For most of my adult life, I identified myself as “not a competitive person.” I was a nice, thoughtful, collaborative, easy going person. Competitive people, I thought, were aggressive, confrontational people who would throw you under the bus and do anything to get ahead. That definitely wasn’t me. I wore the “not a competitive person” label with pride.
And yet, somehow I fell in love with wheel to wheel racing, a sport that involves battling door to door with other cars for the same scrap of asphalt. Racing is arguably one of the most competitive things a person could do. How did that happen? It turns out I was a competitive person all along, but being competitive didn’t mean quite what I thought it did.
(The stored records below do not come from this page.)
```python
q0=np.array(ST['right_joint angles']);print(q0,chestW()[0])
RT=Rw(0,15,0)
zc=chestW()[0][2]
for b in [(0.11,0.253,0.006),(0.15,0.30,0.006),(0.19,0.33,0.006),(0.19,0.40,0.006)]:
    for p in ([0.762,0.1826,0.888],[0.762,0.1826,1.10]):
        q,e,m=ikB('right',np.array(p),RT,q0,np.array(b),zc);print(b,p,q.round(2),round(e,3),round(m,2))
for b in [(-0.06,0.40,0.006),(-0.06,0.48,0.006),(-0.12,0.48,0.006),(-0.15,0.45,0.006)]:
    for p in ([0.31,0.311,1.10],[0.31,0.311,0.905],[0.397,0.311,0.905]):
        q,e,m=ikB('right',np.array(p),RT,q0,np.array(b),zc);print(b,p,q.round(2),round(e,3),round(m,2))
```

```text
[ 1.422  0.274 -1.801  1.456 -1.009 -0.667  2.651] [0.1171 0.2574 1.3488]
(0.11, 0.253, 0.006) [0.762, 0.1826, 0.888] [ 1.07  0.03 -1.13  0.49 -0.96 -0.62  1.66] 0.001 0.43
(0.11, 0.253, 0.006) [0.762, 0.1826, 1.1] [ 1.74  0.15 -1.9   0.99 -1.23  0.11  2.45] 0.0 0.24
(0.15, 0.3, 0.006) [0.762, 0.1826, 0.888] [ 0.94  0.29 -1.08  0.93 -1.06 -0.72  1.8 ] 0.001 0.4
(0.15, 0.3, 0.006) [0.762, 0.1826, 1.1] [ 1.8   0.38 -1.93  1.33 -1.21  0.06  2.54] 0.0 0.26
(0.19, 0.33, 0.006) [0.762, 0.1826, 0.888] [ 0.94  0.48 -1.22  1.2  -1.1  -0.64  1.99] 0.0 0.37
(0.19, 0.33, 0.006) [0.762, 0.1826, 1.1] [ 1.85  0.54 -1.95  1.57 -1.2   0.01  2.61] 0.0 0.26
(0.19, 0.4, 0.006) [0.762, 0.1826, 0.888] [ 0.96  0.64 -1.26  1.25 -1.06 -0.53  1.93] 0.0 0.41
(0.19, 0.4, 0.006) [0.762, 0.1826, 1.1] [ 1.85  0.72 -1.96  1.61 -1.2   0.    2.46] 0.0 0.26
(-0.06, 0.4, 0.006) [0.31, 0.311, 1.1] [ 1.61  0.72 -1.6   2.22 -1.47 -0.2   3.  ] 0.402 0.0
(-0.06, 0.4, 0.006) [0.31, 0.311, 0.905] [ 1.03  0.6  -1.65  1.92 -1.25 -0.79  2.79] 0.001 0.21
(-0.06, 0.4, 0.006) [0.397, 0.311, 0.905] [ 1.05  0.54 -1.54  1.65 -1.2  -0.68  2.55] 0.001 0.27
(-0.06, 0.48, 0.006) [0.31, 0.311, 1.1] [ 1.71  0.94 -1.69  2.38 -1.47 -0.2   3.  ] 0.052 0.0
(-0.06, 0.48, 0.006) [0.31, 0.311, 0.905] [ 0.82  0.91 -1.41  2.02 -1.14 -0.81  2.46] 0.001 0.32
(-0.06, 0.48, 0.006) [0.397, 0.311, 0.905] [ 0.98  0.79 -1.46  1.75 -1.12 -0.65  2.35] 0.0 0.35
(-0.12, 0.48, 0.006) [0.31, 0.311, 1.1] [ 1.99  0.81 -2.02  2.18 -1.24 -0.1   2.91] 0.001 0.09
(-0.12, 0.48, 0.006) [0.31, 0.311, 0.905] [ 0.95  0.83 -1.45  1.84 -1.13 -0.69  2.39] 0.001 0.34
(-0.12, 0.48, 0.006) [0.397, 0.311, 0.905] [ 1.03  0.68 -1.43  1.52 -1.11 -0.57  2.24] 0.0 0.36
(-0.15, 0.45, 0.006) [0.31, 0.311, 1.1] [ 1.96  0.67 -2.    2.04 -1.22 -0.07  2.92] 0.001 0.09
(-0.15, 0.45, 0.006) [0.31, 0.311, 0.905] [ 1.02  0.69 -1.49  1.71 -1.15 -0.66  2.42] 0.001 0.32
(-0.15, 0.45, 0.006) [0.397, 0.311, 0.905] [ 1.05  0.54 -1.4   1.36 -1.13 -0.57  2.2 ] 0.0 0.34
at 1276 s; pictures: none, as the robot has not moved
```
This is a difficult topic to write about, which is probably why I couldn’t find anyone else who’d written about it when I went looking for information. And that’s why I’m writing about it, because I know I’m not the first woman to have gotten behind the wheel of a race car and felt like a total fraud. Or the first person, because some of the things that made me feel like an impostor have nothing to do with my gender.
Spoiler alert: this story has a happy ending! After I figured out I was experiencing impostor syndrome, I did my homework on it and got to the root of my fear that “I don’t have what it takes to be a ‘real deal’ race car driver.” As it turned out, I was holding a few inaccurate beliefs about talent and abilities that were getting in my way.